Два дня изнурительного пути подошли к концу. Щурясь от яркого полуденного солнца, Мэйо спешился возле лестницы, ведущей к скромному, по его меркам, особняку Рхеи. Насквозь пропитавшийся дорожной пылью, мокрый от пота и чрезвычайно утомленный поморец предупредил спутников, что желает отдохнуть в терме, а затем вздремнуть до ужина.
Передав свою лошадь и хозяйского коня местным рабам, Нереус обменялся парой фраз с охранниками, сопровождавшими Мэйо по приказу отца, и неторопливым шагом направился к морю. Островитянин хотел смыть грязь, понежиться на мягкой траве, в тени, пусть ненадолго, но предоставленным самому себе.

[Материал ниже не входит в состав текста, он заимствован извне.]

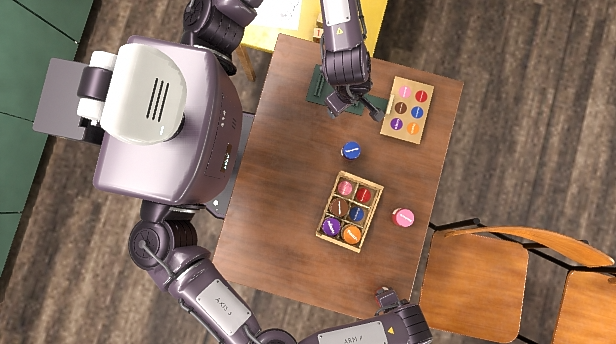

Раздевшись, он залез в воду и поплыл вдоль пляжа, любуясь чудесным видом на изумрудные холмы, защищенный скалами берег, бирюзовое море и рыбацкое судно, скользящее вдалеке…
Геллиец был родом из маленького провинциального городка Сармака, где жизнь текла спокойно и размеренно. Сельские умиротворяющие пейзажи напоминали юноше то беззаботное время, когда он, второй сын торговца пряностями Бальбы, исполнив поручения отца, убегал из дома, нырял в гребнистые волны и купался, пока от холода не начинали стучать зубы.

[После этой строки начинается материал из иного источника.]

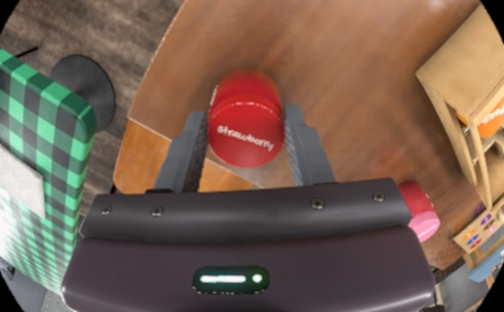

Едва Нереусу минуло семь лет, Бальба скоропостижно скончался, и все его имущество отошло старшему сыну Фриксосу, недолюбливавшему брата. На ни в чем неповинного мальчика обрушились бесконечные придирки, упреки и побои. Спустя два года дела в лавке шли хуже некуда, у Фриксоса родился сын и, крупно задолжав торговцу пшеницей, молодой глава семьи принял решение избавиться от «лишнего рта». Ночью брат увел сонного Нереуса из дома и продал за пригоршню серебряных монет.